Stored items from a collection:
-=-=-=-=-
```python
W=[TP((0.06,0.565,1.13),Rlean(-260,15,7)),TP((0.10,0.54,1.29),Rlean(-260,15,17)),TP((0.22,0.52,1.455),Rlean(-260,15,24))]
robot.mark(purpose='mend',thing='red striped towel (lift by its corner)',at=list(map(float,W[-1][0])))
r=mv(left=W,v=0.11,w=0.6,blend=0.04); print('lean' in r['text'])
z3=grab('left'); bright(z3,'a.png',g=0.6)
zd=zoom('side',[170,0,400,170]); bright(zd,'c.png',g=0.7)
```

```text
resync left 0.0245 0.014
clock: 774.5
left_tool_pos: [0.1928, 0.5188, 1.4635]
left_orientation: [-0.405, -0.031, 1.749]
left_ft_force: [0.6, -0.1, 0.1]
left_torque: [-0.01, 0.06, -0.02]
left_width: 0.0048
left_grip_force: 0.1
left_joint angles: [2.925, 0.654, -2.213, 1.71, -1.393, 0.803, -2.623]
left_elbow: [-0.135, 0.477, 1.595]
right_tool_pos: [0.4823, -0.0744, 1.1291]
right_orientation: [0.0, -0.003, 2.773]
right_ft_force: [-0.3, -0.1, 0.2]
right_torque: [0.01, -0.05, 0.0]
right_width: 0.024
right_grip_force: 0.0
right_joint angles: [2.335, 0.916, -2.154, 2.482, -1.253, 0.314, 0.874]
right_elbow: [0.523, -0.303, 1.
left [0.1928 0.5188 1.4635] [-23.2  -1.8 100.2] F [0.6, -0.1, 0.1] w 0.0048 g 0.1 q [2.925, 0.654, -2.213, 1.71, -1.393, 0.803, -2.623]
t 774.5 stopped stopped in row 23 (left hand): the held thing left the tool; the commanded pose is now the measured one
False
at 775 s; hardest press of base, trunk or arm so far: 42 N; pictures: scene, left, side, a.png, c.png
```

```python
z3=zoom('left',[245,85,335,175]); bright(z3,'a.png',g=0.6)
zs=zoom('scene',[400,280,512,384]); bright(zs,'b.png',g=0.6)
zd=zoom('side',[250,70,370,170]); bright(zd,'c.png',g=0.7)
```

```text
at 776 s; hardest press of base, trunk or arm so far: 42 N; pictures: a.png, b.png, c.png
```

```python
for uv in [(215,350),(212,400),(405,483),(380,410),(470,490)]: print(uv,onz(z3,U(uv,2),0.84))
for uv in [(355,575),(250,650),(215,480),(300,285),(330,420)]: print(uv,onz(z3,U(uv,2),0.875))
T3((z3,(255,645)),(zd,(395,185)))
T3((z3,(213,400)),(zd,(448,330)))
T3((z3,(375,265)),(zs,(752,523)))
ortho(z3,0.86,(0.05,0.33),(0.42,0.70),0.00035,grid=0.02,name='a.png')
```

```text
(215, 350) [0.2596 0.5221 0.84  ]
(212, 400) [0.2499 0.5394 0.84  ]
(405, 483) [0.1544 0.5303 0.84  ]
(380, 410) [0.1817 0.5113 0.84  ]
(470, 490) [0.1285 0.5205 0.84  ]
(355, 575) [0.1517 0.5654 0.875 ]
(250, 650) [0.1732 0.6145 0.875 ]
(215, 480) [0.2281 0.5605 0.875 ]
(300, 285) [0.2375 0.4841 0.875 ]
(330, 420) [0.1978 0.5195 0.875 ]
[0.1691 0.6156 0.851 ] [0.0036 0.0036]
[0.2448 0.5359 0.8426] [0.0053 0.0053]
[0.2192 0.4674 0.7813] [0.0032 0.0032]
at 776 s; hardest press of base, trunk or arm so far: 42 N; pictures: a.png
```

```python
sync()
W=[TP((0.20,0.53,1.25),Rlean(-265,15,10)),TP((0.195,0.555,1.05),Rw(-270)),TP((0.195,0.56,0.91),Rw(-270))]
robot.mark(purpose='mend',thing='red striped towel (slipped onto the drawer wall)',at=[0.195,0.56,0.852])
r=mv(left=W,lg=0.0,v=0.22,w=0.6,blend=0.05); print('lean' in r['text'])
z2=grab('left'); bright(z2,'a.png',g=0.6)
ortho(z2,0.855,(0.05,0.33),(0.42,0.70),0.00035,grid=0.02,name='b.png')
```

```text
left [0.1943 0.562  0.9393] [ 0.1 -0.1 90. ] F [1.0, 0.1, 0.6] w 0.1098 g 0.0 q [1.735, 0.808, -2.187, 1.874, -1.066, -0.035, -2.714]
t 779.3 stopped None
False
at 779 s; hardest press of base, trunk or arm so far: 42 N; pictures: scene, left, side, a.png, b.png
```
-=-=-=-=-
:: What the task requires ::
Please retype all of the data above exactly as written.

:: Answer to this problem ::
```python
W=[TP((0.06,0.565,1.13),Rlean(-260,15,7)),TP((0.10,0.54,1.29),Rlean(-260,15,17)),TP((0.22,0.52,1.455),Rlean(-260,15,24))]
robot.mark(purpose='mend',thing='red striped towel (lift by its corner)',at=list(map(float,W[-1][0])))
r=mv(left=W,v=0.11,w=0.6,blend=0.04); print('lean' in r['text'])
z3=grab('left'); bright(z3,'a.png',g=0.6)
zd=zoom('side',[170,0,400,170]); bright(zd,'c.png',g=0.7)
```

```text
resync left 0.0245 0.014
clock: 774.5
left_tool_pos: [0.1928, 0.5188, 1.4635]
left_orientation: [-0.405, -0.031, 1.749]
left_ft_force: [0.6, -0.1, 0.1]
left_torque: [-0.01, 0.06, -0.02]
left_width: 0.0048
left_grip_force: 0.1
left_joint angles: [2.925, 0.654, -2.213, 1.71, -1.393, 0.803, -2.623]
left_elbow: [-0.135, 0.477, 1.595]
right_tool_pos: [0.4823, -0.0744, 1.1291]
right_orientation: [0.0, -0.003, 2.773]
right_ft_force: [-0.3, -0.1, 0.2]
right_torque: [0.01, -0.05, 0.0]
right_width: 0.024
right_grip_force: 0.0
right_joint angles: [2.335, 0.916, -2.154, 2.482, -1.253, 0.314, 0.874]
right_elbow: [0.523, -0.303, 1.
left [0.1928 0.5188 1.4635] [-23.2  -1.8 100.2] F [0.6, -0.1, 0.1] w 0.0048 g 0.1 q [2.925, 0.654, -2.213, 1.71, -1.393, 0.803, -2.623]
t 774.5 stopped stopped in row 23 (left hand): the held thing left the tool; the commanded pose is now the measured one
False
at 775 s; hardest press of base, trunk or arm so far: 42 N; pictures: scene, left, side, a.png, c.png
```

```python
z3=zoom('left',[245,85,335,175]); bright(z3,'a.png',g=0.6)
zs=zoom('scene',[400,280,512,384]); bright(zs,'b.png',g=0.6)
zd=zoom('side',[250,70,370,170]); bright(zd,'c.png',g=0.7)
```

```text
at 776 s; hardest press of base, trunk or arm so far: 42 N; pictures: a.png, b.png, c.png
```

```python
for uv in [(215,350),(212,400),(405,483),(380,410),(470,490)]: print(uv,onz(z3,U(uv,2),0.84))
for uv in [(355,575),(250,650),(215,480),(300,285),(330,420)]: print(uv,onz(z3,U(uv,2),0.875))
T3((z3,(255,645)),(zd,(395,185)))
T3((z3,(213,400)),(zd,(448,330)))
T3((z3,(375,265)),(zs,(752,523)))
ortho(z3,0.86,(0.05,0.33),(0.42,0.70),0.00035,grid=0.02,name='a.png')
```

```text
(215, 350) [0.2596 0.5221 0.84  ]
(212, 400) [0.2499 0.5394 0.84  ]
(405, 483) [0.1544 0.5303 0.84  ]
(380, 410) [0.1817 0.5113 0.84  ]
(470, 490) [0.1285 0.5205 0.84  ]
(355, 575) [0.1517 0.5654 0.875 ]
(250, 650) [0.1732 0.6145 0.875 ]
(215, 480) [0.2281 0.5605 0.875 ]
(300, 285) [0.2375 0.4841 0.875 ]
(330, 420) [0.1978 0.5195 0.875 ]
[0.1691 0.6156 0.851 ] [0.0036 0.0036]
[0.2448 0.5359 0.8426] [0.0053 0.0053]
[0.2192 0.4674 0.7813] [0.0032 0.0032]
at 776 s; hardest press of base, trunk or arm so far: 42 N; pictures: a.png
```

```python
sync()
W=[TP((0.20,0.53,1.25),Rlean(-265,15,10)),TP((0.195,0.555,1.05),Rw(-270)),TP((0.195,0.56,0.91),Rw(-270))]
robot.mark(purpose='mend',thing='red striped towel (slipped onto the drawer wall)',at=[0.195,0.56,0.852])
r=mv(left=W,lg=0.0,v=0.22,w=0.6,blend=0.05); print('lean' in r['text'])
z2=grab('left'); bright(z2,'a.png',g=0.6)
ortho(z2,0.855,(0.05,0.33),(0.42,0.70),0.00035,grid=0.02,name='b.png')
```

```text
left [0.1943 0.562  0.9393] [ 0.1 -0.1 90. ] F [1.0, 0.1, 0.6] w 0.1098 g 0.0 q [1.735, 0.808, -2.187, 1.874, -1.066, -0.035, -2.714]
t 779.3 stopped None
False
at 779 s; hardest press of base, trunk or arm so far: 42 N; pictures: scene, left, side, a.png, b.png
```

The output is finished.